From the Influencers

Is It Time to Finance Growth?


November 23, 2015
By Special Guest
Ty Kiisel, Contributing Author at OnDeck -


Knowing when to finance growth can be a challenge for many small business owners. Some take a very aggressive approach to growing their businesses, while others take more of a conservative, slow growth approach. Regardless of the approach you take with your business, how do you know when it’s time to grow, and how do you know if borrowing capital to finance growth is a good idea?


Although there are successful companies that don’t aggressively pursue growth, many small business owners want to see their businesses grow quickly. With that in mind, here are some tell-tail signs it might be time to grow:

  • Your market is growing.
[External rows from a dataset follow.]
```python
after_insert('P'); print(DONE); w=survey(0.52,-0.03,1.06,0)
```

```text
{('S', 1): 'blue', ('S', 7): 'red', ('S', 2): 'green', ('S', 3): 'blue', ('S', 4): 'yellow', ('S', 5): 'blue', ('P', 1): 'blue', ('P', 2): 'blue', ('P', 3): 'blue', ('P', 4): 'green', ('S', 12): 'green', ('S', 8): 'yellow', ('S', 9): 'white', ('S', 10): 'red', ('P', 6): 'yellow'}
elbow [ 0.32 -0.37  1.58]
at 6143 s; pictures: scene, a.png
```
A market on the rise can be a good opportunity to expand. For example, if you’re a plumbing contractor and home construction is growing, it might be time to add another plumber or two to meet the potential increase in demand.
  • You find a complementary product that can boost profits. Sometimes opportunities for growth come in the form of related products you can add to those you already offer. A florist, for example, might find a new line of candy or chocolates they can offer; or you might hire an ice sculptor for weddings and events where flowers usually play a big part.
  • Your current customers want to buy more. Increasing capacity to accommodate your customers’ desire to buy more is a challenge most business owners want to face. This could also be the result of an influx of new customers who want to purchase your products or services, and you need to expand to meet the extra demand.
  • You need more room. Sometimes growing out of your current space is a good reason to expand. As your business grows, customers increase and you need more inventory, expanding your location or moving into a new one encourages growth.
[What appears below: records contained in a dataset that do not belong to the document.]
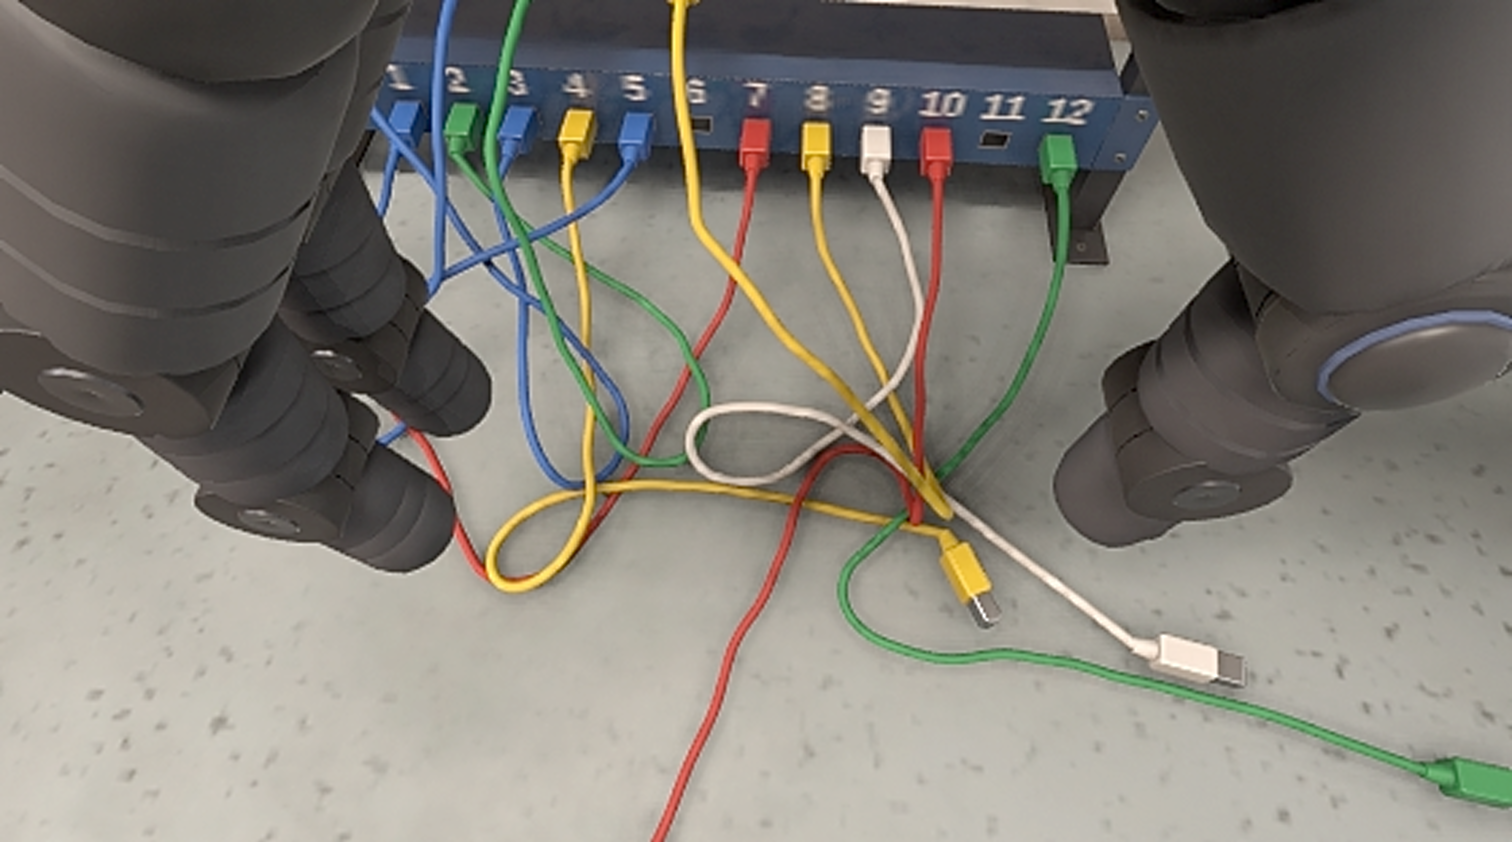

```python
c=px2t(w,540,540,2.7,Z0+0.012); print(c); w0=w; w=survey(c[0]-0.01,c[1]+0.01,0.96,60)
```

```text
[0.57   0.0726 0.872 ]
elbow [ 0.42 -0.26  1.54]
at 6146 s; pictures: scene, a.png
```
Market factors like those mentioned above are reasons many small business owners consider expanding, but how do you know if it’s worth the risk of financing that growth? If the following describes your business, financing growth with a loan might make sense:

  • You currently have a healthy business with a positive cash flow. Borrowing money to grow is a lot easier (and certainly makes more sense) if you have a healthy business. A lender wants to know you have the means to make the periodic payments associated with a loan to facilitate growth and the cost of borrowing capital needs to be considered before you talk to a lender.
  • You have a clear vision and a detailed plan for how you will spend the extra capital to facilitate growth. Borrowing money is a serious step that shouldn’t be taken with a “seat-of-the-pants” approach. Make sure you’ve given thought to how you will use the borrowed capital to help your business grow. Do you have a projected ROI for the investment of borrowed capital? Do you know exactly how much you’ll need? The better you can answer these questions, the more likely it is that the borrowed capital will do what you want it to, and the more likely it is that a lender will be willing to offer you a loan.
  • You have systems in place to handle the additional business. Talking about growth and being ready for it are sometimes two different things. If you’re not sure how you will handle the additional business, it might not be a good idea to take on the burden of debt to facilitate it. If you have a plan and a process in place that will successfully accommodate growth, and all you lack is capital, you’ll be in a better place to leverage borrowed capital to fuel growth.
  • The finances make sense. Popular culture would have you believe that all you need is capital to grow. However before borrowing, it’s important to make sure the economics of the loan make sense. Does the cost of the loan make sense with the anticipated ROI of the growth project? Can you make the periodic payments? Do you have a contingency plan should things not go as expected? These are all questions you should answer before you apply for a loan to finance growth.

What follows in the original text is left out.